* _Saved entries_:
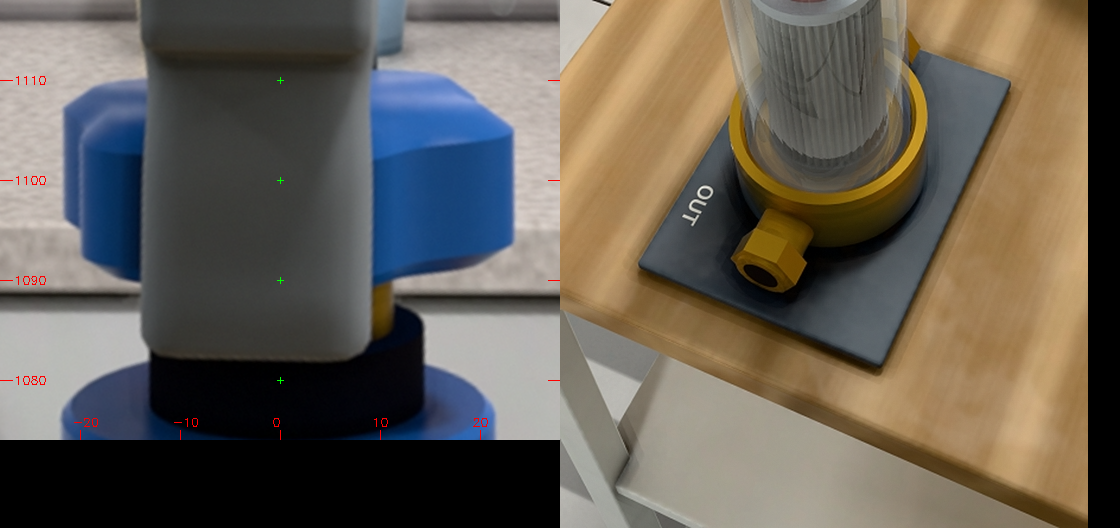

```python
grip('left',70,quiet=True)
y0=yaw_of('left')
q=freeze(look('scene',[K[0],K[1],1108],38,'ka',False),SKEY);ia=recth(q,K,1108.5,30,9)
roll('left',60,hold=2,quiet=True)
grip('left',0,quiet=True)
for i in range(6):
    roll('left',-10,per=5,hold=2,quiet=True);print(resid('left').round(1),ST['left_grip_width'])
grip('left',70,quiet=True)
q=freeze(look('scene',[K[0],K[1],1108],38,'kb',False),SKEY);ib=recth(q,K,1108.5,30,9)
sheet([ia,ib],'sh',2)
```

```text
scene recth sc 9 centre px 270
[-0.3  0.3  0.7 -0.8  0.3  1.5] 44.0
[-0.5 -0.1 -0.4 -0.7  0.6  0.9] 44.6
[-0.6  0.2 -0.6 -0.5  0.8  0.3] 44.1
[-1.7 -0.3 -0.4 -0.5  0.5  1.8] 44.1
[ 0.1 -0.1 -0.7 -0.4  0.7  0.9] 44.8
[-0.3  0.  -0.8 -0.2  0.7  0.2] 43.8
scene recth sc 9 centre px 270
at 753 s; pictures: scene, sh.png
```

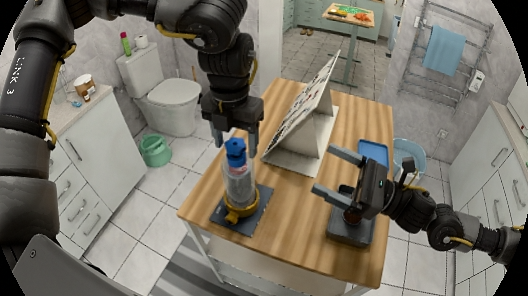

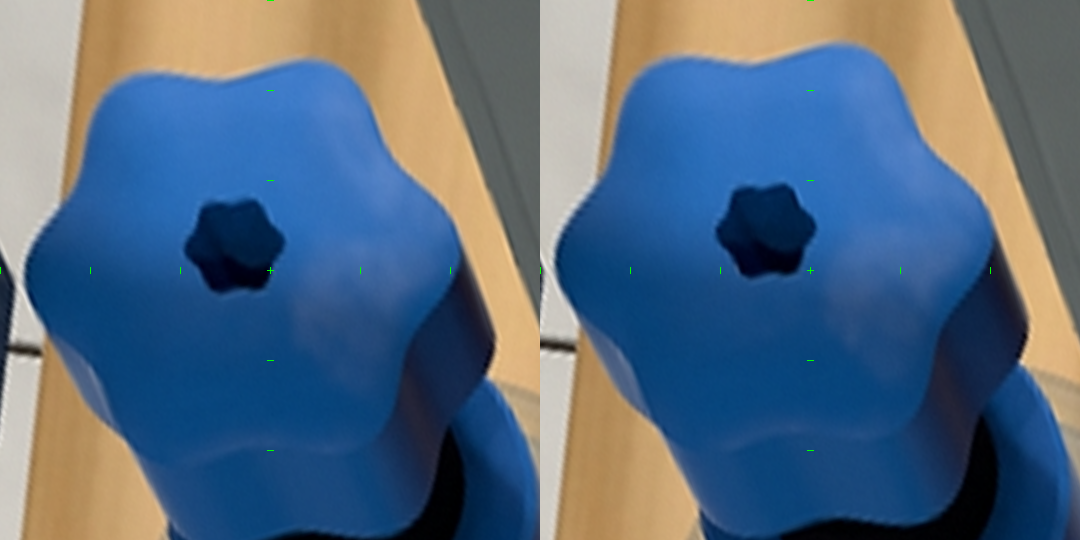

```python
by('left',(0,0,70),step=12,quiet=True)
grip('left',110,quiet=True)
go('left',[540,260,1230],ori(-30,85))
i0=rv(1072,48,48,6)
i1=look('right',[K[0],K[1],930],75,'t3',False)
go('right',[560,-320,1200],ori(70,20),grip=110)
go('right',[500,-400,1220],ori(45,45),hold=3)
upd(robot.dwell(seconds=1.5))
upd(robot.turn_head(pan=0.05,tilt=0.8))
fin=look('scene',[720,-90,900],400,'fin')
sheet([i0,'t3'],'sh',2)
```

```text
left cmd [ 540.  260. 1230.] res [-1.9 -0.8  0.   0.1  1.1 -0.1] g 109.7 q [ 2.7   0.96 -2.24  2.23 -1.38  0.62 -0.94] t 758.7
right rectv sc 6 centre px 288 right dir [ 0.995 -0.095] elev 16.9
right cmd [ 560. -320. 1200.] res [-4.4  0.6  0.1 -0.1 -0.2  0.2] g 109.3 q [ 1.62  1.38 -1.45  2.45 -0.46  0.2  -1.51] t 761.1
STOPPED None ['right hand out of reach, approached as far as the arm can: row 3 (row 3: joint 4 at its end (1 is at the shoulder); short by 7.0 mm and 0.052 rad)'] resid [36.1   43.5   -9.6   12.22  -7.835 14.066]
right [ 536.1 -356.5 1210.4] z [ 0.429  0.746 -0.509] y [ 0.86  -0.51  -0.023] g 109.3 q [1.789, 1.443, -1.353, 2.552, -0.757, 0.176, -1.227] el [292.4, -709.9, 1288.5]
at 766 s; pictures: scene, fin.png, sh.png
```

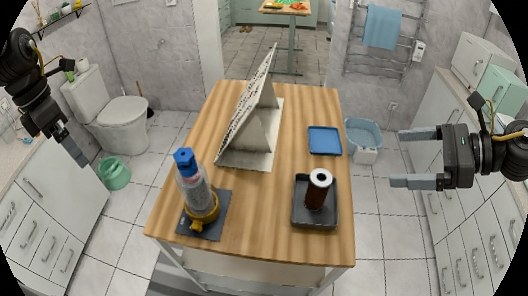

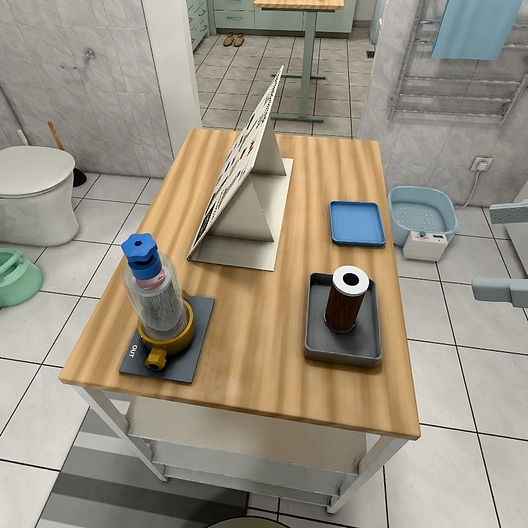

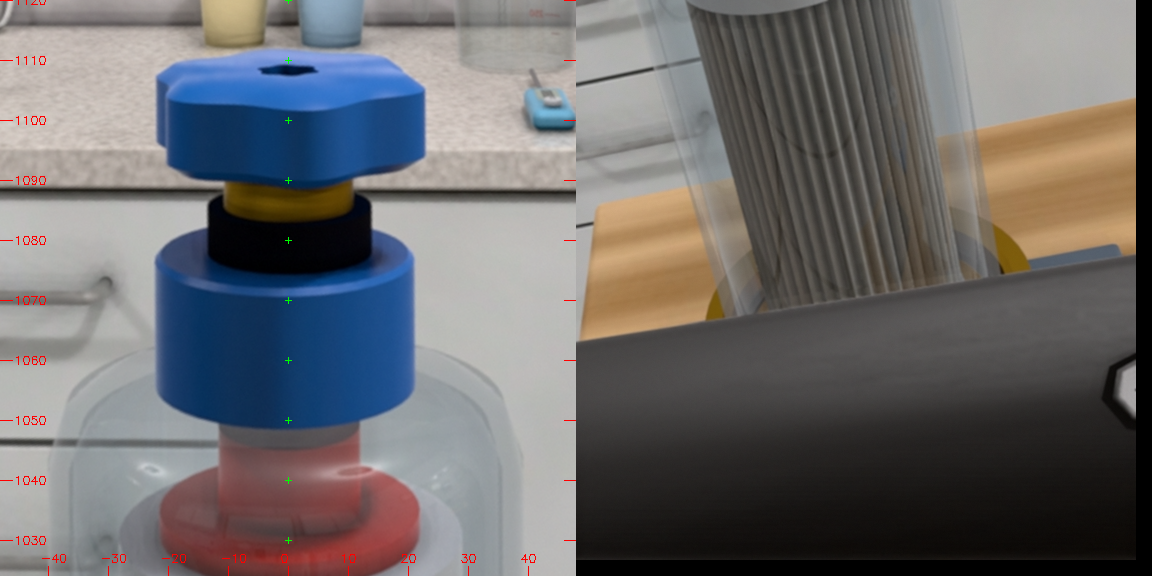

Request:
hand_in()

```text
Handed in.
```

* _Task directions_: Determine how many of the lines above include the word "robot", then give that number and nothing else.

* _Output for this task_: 2